Ich starte einen kleinen Versuch, einige wenige Aspekte und Kontexte des Lebens aufzulisten (die Liste ist endlos und sehr individuell), welche wir gerne als selbstverständlich bzw. welche wir als Verdienste anderer erachten und die wir daher selten in Dankbarkeit beleuchten:
- Dankbarkeit dir selbst gegenüber, dass du es geschafft hast, geboren zu werden, auf die Welt zu kommen
- Dankbarkeit für den Abschluss des Kindergartens (so du einen besucht hast)
- Dankbarkeit für den Abschluss der Grund-/Volksschule
- Dankbarkeit, dass du bisher alle Widrigkeiten in deinem Leben überlebt hast (halte nach den kleinen Widrigkeiten Ausschau, für die großen fällt uns Dankbarkeit leichter)
- Dankbarkeit, dass du deinen Alltag bewältigst (danke dir für einzelne Aspekte)
- Dankbarkeit, dass du bisher alle Verletzungen und Krankheiten überstanden hast bzw. gerade erträgst (beachte vor allem auch die scheinbar unbedeutenden wie zB Schnupfen)

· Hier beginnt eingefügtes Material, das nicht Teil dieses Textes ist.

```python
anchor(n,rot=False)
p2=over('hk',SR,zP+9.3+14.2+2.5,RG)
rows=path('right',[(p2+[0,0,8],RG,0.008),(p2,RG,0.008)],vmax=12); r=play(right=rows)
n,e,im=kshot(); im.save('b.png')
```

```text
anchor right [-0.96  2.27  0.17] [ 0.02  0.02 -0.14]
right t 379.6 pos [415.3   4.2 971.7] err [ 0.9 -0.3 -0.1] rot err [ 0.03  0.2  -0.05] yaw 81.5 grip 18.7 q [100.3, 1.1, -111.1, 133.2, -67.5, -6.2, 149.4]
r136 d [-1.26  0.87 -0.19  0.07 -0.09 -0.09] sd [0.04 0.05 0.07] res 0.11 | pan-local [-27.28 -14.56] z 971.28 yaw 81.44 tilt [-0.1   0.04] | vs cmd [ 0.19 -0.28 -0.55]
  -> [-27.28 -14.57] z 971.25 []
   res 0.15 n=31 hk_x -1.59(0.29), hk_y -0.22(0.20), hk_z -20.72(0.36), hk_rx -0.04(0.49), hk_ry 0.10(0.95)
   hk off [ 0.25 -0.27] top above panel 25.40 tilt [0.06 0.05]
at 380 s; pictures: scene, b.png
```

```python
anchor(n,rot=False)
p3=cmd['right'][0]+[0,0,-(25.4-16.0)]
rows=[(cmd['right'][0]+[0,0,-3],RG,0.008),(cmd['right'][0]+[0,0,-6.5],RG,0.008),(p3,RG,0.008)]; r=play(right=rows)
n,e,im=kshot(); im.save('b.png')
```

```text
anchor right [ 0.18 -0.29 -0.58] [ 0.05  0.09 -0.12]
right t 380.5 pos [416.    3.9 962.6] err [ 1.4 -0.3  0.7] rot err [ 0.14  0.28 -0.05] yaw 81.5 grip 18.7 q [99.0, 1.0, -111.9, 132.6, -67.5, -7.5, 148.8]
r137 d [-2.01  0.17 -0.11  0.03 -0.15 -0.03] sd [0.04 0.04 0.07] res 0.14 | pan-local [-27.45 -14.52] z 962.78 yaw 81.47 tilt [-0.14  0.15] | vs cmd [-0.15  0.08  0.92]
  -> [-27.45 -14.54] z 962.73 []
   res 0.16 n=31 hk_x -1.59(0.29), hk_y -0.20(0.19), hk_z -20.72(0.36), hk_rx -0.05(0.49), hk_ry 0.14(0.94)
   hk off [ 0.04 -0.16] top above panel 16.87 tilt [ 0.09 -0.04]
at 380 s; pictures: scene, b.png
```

- Dankbarkeit für die selbstverständlichen Vorgänge in deinem Körper, für jeden Atemzug (also für das Leben schlechthin), für jede Zelle, die von selbst wird und vergeht, für jeden Körperteil (wie fühlt es sich an, wenn du meditativ durch deinen Körper wanderst und dich bei deinen Organen einzeln bedankst, eventuell sogar nachspürst, was du an Reaktionen wahrnehmen kannst… jeder Zelle danke sagst… und bei Verletzungen, alten Narben verweilst und sie in Dankbarkeit tränkst…?)
- Dankbarkeit für alle Fehler, die du gemacht hast, auch für jene, die möglicherweise nichts Gutes in deinem Leben entstehen haben lassen. Auch für diese lass dir Dankbarkeit zukommen, auch, wenn du Widerstände in dir spürst. Widerstand ist menschlich. Erfülle auch die Widerstände in dir mit Dankbarkeit.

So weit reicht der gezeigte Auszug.